Effetto coronavirus anche sul carrello della spesa

Quali sono i prodotti che spariscono prima dagli scaffali dei supermercati

di Antonio De Felice
Effetto coronavirus anche sul carrello della spesa

Uno degli effetti del coronavirus è stato certamente quello di cambiare le abitudini di vita nel nostro paese.
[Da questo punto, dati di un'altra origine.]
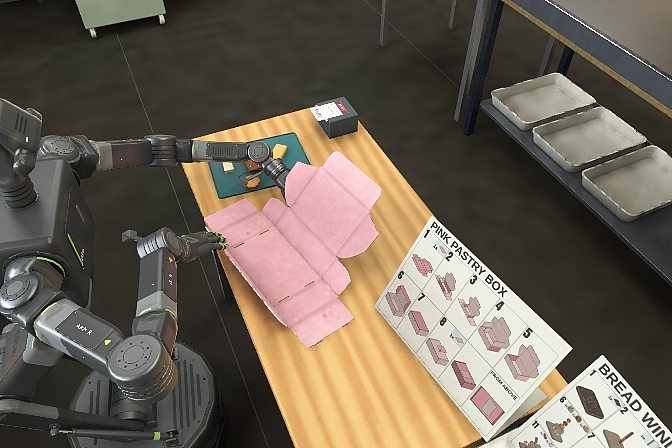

Niente più colazione al bar, aperitivo con gli amici, niente pizzerie e ristoranti.
Questo cambiamento di stile di vita improvviso, ha di fatto determinato anche un effetto domino sul carrello della spesa;  con prodotti che sono improvvisamente impennati nelle vendite tipo i disinfettanti per la casa, come andeggina e l’alcol etilico, finiti ai primi posti, chiara anche la motivazione: maggiore igiene della casa uguale minore possibilità che l’eventuale virus sopravviva.
Ma anche carta igienica e intimo per la persona sono cresciuti rispetto al solito.
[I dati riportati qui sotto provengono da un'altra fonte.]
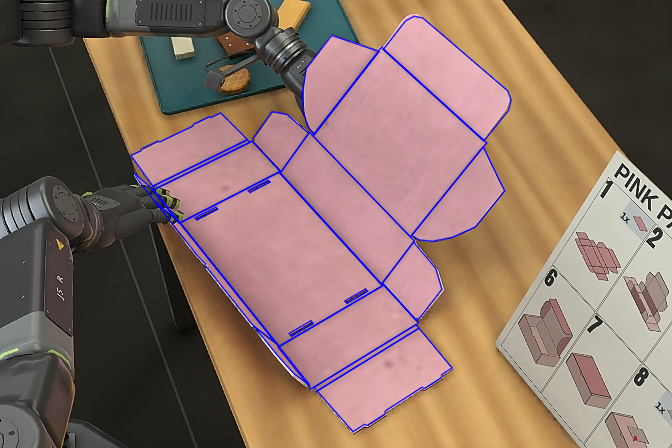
Impennata nelle vendite anche per gli integratori, con antiossidanti e vitamine a farla da padrone allo scopo di  le difese immunitarie dell’organismo.
Naturalmente la parte da leone è toccata ai generi di prima necessità è qui pasta farina zucchero caffè latte a lunga conservazione scatolame (dal legumi ai pelati fino al tonno) e olio l’hanno fatta da padrone, con l’idea di avere prodotti in casa con scadenza lunga per non morire di fame. Un passo indietro i surgelati, chiaro segno della scarsa capienza nei freezer.

Nella corsa a riempiere la dispensa gli italiani infine non hanno dimenticato i loro animali domestici con croccanti e cibi pronti soprattutto per cani e gatti acquistati in grasse quantità.

Si lascia all'uscita quotidiana l'acquisto di carne, pesce, frutta e verdure, salumi, latticini e pane fresco possono essere reperiti anche nelle botteghe sotto casa.

Insomma a casa si, ma senza dimenticare la buona tavola.